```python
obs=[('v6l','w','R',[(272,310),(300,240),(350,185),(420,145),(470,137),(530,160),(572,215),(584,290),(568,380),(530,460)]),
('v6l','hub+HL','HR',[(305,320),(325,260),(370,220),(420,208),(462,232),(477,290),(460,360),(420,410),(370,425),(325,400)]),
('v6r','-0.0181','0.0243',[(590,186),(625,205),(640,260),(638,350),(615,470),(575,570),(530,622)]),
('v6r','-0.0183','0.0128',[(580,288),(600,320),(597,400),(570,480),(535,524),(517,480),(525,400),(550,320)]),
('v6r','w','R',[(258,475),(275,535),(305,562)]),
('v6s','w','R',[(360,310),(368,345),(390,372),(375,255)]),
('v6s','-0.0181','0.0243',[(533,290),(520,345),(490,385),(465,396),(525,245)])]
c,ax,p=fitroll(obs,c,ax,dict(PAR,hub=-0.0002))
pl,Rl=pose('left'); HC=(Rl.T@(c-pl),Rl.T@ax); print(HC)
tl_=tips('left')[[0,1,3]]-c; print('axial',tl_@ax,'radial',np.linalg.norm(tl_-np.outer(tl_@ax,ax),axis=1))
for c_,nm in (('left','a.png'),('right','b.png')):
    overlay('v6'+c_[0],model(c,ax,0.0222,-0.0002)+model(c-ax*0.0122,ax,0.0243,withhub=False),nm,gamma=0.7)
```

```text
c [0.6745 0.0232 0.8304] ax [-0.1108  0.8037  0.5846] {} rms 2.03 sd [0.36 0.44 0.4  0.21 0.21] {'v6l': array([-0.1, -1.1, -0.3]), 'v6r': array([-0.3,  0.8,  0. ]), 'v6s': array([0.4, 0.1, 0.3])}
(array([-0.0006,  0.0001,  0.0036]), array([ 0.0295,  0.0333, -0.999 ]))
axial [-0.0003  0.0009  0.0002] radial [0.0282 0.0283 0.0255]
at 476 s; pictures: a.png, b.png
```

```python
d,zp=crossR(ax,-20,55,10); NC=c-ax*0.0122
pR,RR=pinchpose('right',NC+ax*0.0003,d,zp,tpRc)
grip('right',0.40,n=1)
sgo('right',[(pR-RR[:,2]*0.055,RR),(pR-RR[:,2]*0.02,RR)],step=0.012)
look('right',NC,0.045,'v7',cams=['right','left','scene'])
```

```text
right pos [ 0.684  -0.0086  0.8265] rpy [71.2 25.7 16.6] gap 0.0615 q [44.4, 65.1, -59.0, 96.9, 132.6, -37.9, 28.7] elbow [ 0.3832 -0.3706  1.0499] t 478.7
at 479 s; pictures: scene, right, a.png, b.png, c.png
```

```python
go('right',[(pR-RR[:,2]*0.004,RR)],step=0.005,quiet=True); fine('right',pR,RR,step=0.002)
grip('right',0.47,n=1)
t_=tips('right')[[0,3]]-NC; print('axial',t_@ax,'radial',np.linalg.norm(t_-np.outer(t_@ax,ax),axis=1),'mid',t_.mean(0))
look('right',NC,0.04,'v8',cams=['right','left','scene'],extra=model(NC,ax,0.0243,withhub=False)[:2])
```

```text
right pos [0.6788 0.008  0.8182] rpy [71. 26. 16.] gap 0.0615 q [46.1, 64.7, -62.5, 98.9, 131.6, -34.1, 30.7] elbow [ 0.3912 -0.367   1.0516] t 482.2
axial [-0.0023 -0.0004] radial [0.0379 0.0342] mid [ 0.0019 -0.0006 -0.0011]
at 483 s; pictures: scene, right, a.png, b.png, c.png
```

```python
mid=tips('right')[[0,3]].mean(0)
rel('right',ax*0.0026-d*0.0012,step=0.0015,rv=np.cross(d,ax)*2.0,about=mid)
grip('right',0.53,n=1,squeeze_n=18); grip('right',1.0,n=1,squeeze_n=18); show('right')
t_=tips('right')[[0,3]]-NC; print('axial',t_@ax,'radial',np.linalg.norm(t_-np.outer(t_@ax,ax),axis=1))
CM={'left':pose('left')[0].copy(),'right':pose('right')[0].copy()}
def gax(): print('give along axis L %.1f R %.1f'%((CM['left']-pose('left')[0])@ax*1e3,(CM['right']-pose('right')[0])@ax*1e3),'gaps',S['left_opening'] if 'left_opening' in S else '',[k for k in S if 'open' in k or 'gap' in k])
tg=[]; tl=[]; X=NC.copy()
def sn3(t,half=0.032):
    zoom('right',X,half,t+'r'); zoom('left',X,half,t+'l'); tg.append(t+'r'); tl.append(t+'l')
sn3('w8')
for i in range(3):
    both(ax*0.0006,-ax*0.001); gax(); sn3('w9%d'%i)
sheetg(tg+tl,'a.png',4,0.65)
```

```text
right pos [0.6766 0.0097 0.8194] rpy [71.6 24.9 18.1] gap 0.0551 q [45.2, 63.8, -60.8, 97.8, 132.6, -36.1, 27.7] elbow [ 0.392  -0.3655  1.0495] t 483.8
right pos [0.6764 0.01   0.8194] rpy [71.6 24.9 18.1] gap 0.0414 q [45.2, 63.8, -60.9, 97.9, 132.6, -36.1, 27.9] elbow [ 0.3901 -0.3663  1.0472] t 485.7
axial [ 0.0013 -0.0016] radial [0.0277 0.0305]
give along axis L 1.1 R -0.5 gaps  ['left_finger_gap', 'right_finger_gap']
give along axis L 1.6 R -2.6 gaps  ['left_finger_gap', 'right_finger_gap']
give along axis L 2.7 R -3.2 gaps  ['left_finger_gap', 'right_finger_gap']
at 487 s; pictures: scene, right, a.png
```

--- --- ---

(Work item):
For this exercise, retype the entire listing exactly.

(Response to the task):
```python
obs=[('v6l','w','R',[(272,310),(300,240),(350,185),(420,145),(470,137),(530,160),(572,215),(584,290),(568,380),(530,460)]),
('v6l','hub+HL','HR',[(305,320),(325,260),(370,220),(420,208),(462,232),(477,290),(460,360),(420,410),(370,425),(325,400)]),
('v6r','-0.0181','0.0243',[(590,186),(625,205),(640,260),(638,350),(615,470),(575,570),(530,622)]),
('v6r','-0.0183','0.0128',[(580,288),(600,320),(597,400),(570,480),(535,524),(517,480),(525,400),(550,320)]),
('v6r','w','R',[(258,475),(275,535),(305,562)]),
('v6s','w','R',[(360,310),(368,345),(390,372),(375,255)]),
('v6s','-0.0181','0.0243',[(533,290),(520,345),(490,385),(465,396),(525,245)])]
c,ax,p=fitroll(obs,c,ax,dict(PAR,hub=-0.0002))
pl,Rl=pose('left'); HC=(Rl.T@(c-pl),Rl.T@ax); print(HC)
tl_=tips('left')[[0,1,3]]-c; print('axial',tl_@ax,'radial',np.linalg.norm(tl_-np.outer(tl_@ax,ax),axis=1))
for c_,nm in (('left','a.png'),('right','b.png')):
    overlay('v6'+c_[0],model(c,ax,0.0222,-0.0002)+model(c-ax*0.0122,ax,0.0243,withhub=False),nm,gamma=0.7)
```

```text
c [0.6745 0.0232 0.8304] ax [-0.1108  0.8037  0.5846] {} rms 2.03 sd [0.36 0.44 0.4  0.21 0.21] {'v6l': array([-0.1, -1.1, -0.3]), 'v6r': array([-0.3,  0.8,  0. ]), 'v6s': array([0.4, 0.1, 0.3])}
(array([-0.0006,  0.0001,  0.0036]), array([ 0.0295,  0.0333, -0.999 ]))
axial [-0.0003  0.0009  0.0002] radial [0.0282 0.0283 0.0255]
at 476 s; pictures: a.png, b.png
```

```python
d,zp=crossR(ax,-20,55,10); NC=c-ax*0.0122
pR,RR=pinchpose('right',NC+ax*0.0003,d,zp,tpRc)
grip('right',0.40,n=1)
sgo('right',[(pR-RR[:,2]*0.055,RR),(pR-RR[:,2]*0.02,RR)],step=0.012)
look('right',NC,0.045,'v7',cams=['right','left','scene'])
```

```text
right pos [ 0.684  -0.0086  0.8265] rpy [71.2 25.7 16.6] gap 0.0615 q [44.4, 65.1, -59.0, 96.9, 132.6, -37.9, 28.7] elbow [ 0.3832 -0.3706  1.0499] t 478.7
at 479 s; pictures: scene, right, a.png, b.png, c.png
```

```python
go('right',[(pR-RR[:,2]*0.004,RR)],step=0.005,quiet=True); fine('right',pR,RR,step=0.002)
grip('right',0.47,n=1)
t_=tips('right')[[0,3]]-NC; print('axial',t_@ax,'radial',np.linalg.norm(t_-np.outer(t_@ax,ax),axis=1),'mid',t_.mean(0))
look('right',NC,0.04,'v8',cams=['right','left','scene'],extra=model(NC,ax,0.0243,withhub=False)[:2])
```

```text
right pos [0.6788 0.008  0.8182] rpy [71. 26. 16.] gap 0.0615 q [46.1, 64.7, -62.5, 98.9, 131.6, -34.1, 30.7] elbow [ 0.3912 -0.367   1.0516] t 482.2
axial [-0.0023 -0.0004] radial [0.0379 0.0342] mid [ 0.0019 -0.0006 -0.0011]
at 483 s; pictures: scene, right, a.png, b.png, c.png
```

```python
mid=tips('right')[[0,3]].mean(0)
rel('right',ax*0.0026-d*0.0012,step=0.0015,rv=np.cross(d,ax)*2.0,about=mid)
grip('right',0.53,n=1,squeeze_n=18); grip('right',1.0,n=1,squeeze_n=18); show('right')
t_=tips('right')[[0,3]]-NC; print('axial',t_@ax,'radial',np.linalg.norm(t_-np.outer(t_@ax,ax),axis=1))
CM={'left':pose('left')[0].copy(),'right':pose('right')[0].copy()}
def gax(): print('give along axis L %.1f R %.1f'%((CM['left']-pose('left')[0])@ax*1e3,(CM['right']-pose('right')[0])@ax*1e3),'gaps',S['left_opening'] if 'left_opening' in S else '',[k for k in S if 'open' in k or 'gap' in k])
tg=[]; tl=[]; X=NC.copy()
def sn3(t,half=0.032):
    zoom('right',X,half,t+'r'); zoom('left',X,half,t+'l'); tg.append(t+'r'); tl.append(t+'l')
sn3('w8')
for i in range(3):
    both(ax*0.0006,-ax*0.001); gax(); sn3('w9%d'%i)
sheetg(tg+tl,'a.png',4,0.65)
```

```text
right pos [0.6766 0.0097 0.8194] rpy [71.6 24.9 18.1] gap 0.0551 q [45.2, 63.8, -60.8, 97.8, 132.6, -36.1, 27.7] elbow [ 0.392  -0.3655  1.0495] t 483.8
right pos [0.6764 0.01   0.8194] rpy [71.6 24.9 18.1] gap 0.0414 q [45.2, 63.8, -60.9, 97.9, 132.6, -36.1, 27.9] elbow [ 0.3901 -0.3663  1.0472] t 485.7
axial [ 0.0013 -0.0016] radial [0.0277 0.0305]
give along axis L 1.1 R -0.5 gaps  ['left_finger_gap', 'right_finger_gap']
give along axis L 1.6 R -2.6 gaps  ['left_finger_gap', 'right_finger_gap']
give along axis L 2.7 R -3.2 gaps  ['left_finger_gap', 'right_finger_gap']
at 487 s; pictures: scene, right, a.png
```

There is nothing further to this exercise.